A roadblock made from a fallen oak and stacked tires blocked a secondary road, and beside it, a handwritten sign read “Checkpoint Ahead,” have identification ready.

Farther on, a farm supply store stood with its windows intact, and a sheet hung in the door reading “OPEN. TRADE ONLY.” Charlotte considered it, then kept moving.

She had nothing to spare. Her cough took her twice in an hour.

The second left her light-headed again. She dismounted and braced herself against the mare until the world steadied.

Mason watched from the gelding’s back, and when Charlotte remounted, his hand found her sleeve for three strides before releasing.

The sun had begun its descent when the smell reached them.

Smoke but not woodsmoke. Something chemical, the acridity of burning fuel and synthetic materials.

Charlotte reined the mare to a stop and raised a hand to halt Mason behind her.

The dog had gone rigid. Its muzzle was pointed west, nostrils working, body locked into the posture that preceded retreat.

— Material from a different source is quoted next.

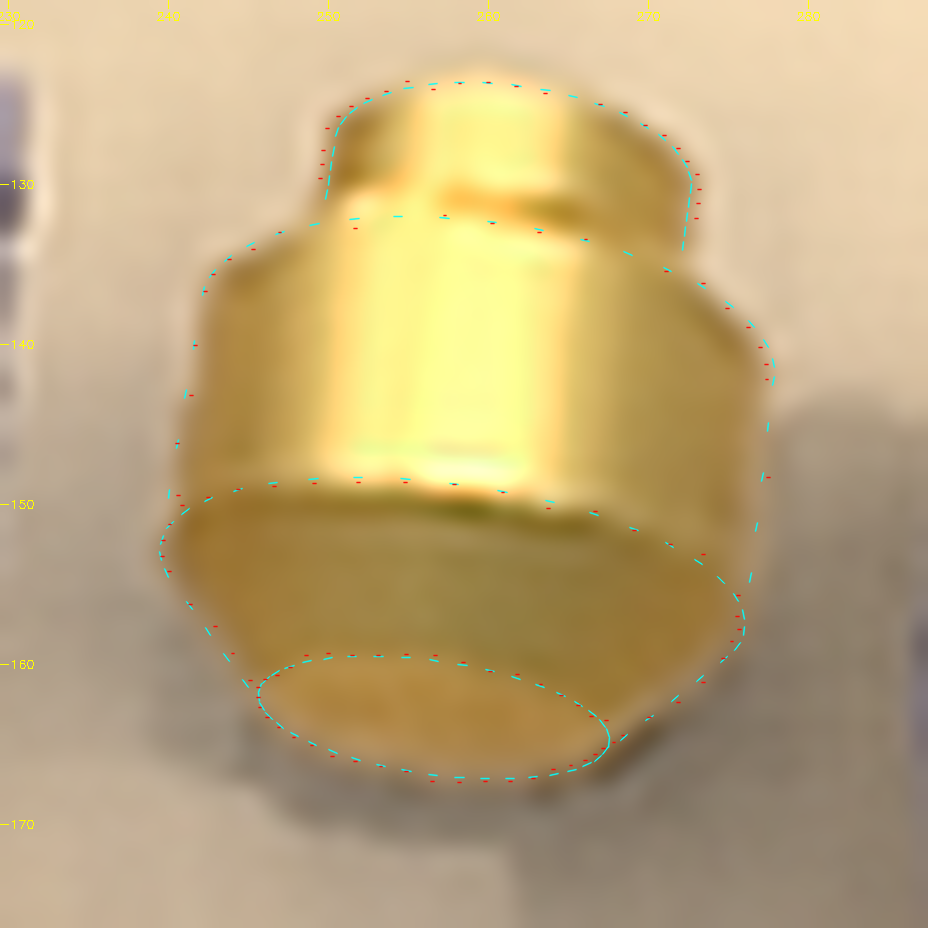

Charlotte dismounted. She handed Mason the gelding’s reins with instructions to stay mounted and moved forward on foot with the flashlight sweeping ahead through the gathering dusk.

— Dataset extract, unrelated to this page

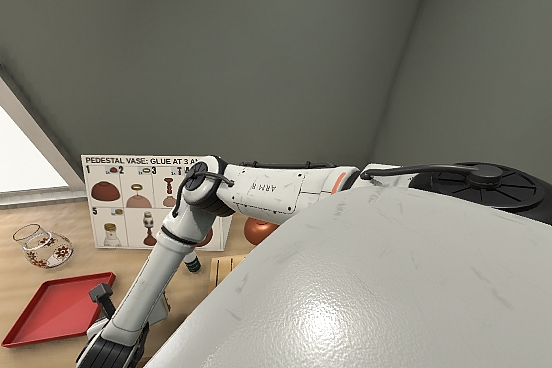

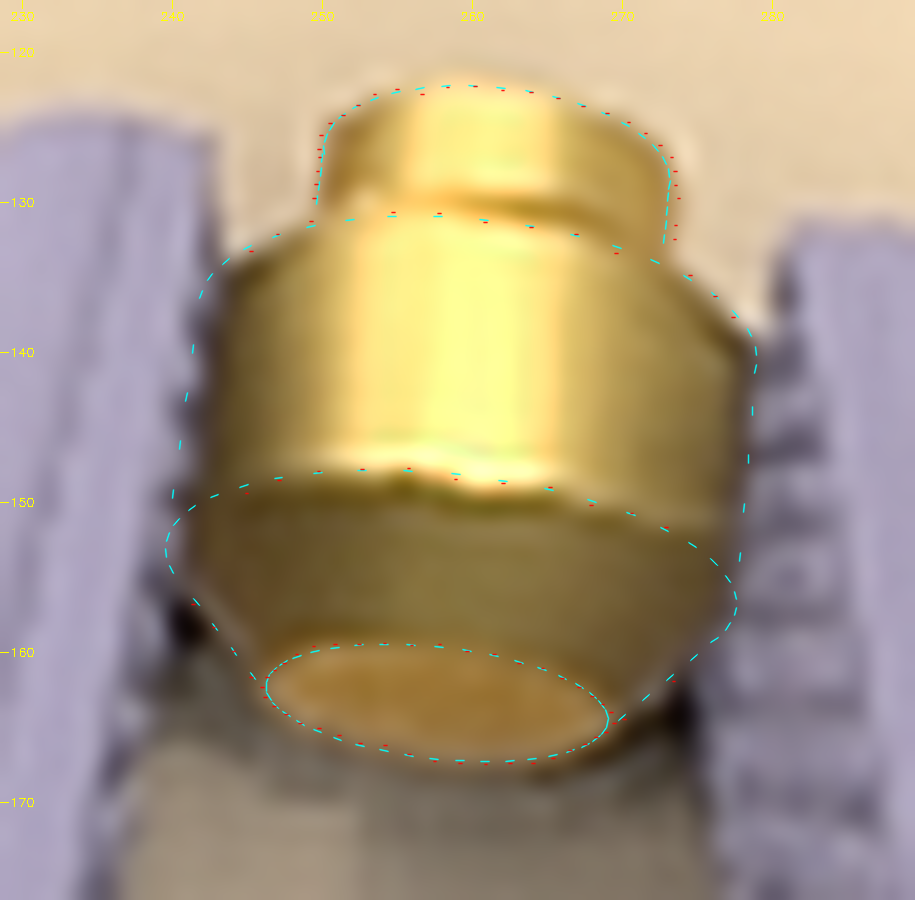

The evidence appeared in stages. First, the shell casings were scattered across the pavement in a pattern that spoke of sustained fire.

Then a civilian pickup angled across the road with its front end crushed against a tree, and beyond it the charred remains of a military Humvee.

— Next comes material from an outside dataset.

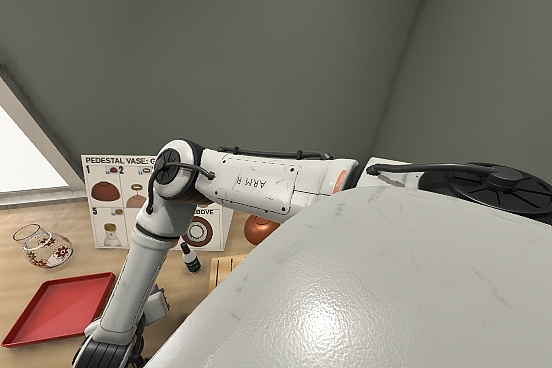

Its tires were melted to the rims, and its armor blackened where something had burned through it from the inside.

Bodies had been moved. She could read it in the disturbed gravel, the drag marks, the places where the earth had been turned and packed down by hands that understood the work couldn’t wait.

Three graves, maybe four, lined the ditch on the north side of the road.

Charlotte moved through the scene with the flashlight, painting details onto the darkening road.

The Humvee’s doors stood open. Its radio had been removed, and the weapons rack was empty.

Someone had salvaged what they could and buried what remained.

She kneeled beside one of the shell casings.

The base was stamped with markings she didn’t recognize, and the caliber was larger than anything she had seen police carry.

She picked up a fragment of webbing from beside the Humvee.

It was part of a tactical vest, the fabric scorched, but the buckles were intact, and she turned it in the light.

There was no insignia she recognized, nor any patch from the county sheriff or state police.

The equipment was military, but it didn’t belong to the forces she had seen in the early days of the collapse.

It was something else, organized and advancing inland.

Charlotte stood with the fragment of webbing in her gloved hand and understood that the fighting had moved inland.

The ships on the horizon, the shoreline checkpoints, the human-specific gas, all of it was advancing, and the evidence was written across this rural highway in shell casings and fresh graves.

She turned back toward Mason and the horses waiting in the trees. His small body was silhouetted against the darkening sky, perfectly still, watching her with the patience of a child who had already learned that adults sometimes needed time to process what they had found.

“Stay there,” Charlotte called. “I’m coming back.”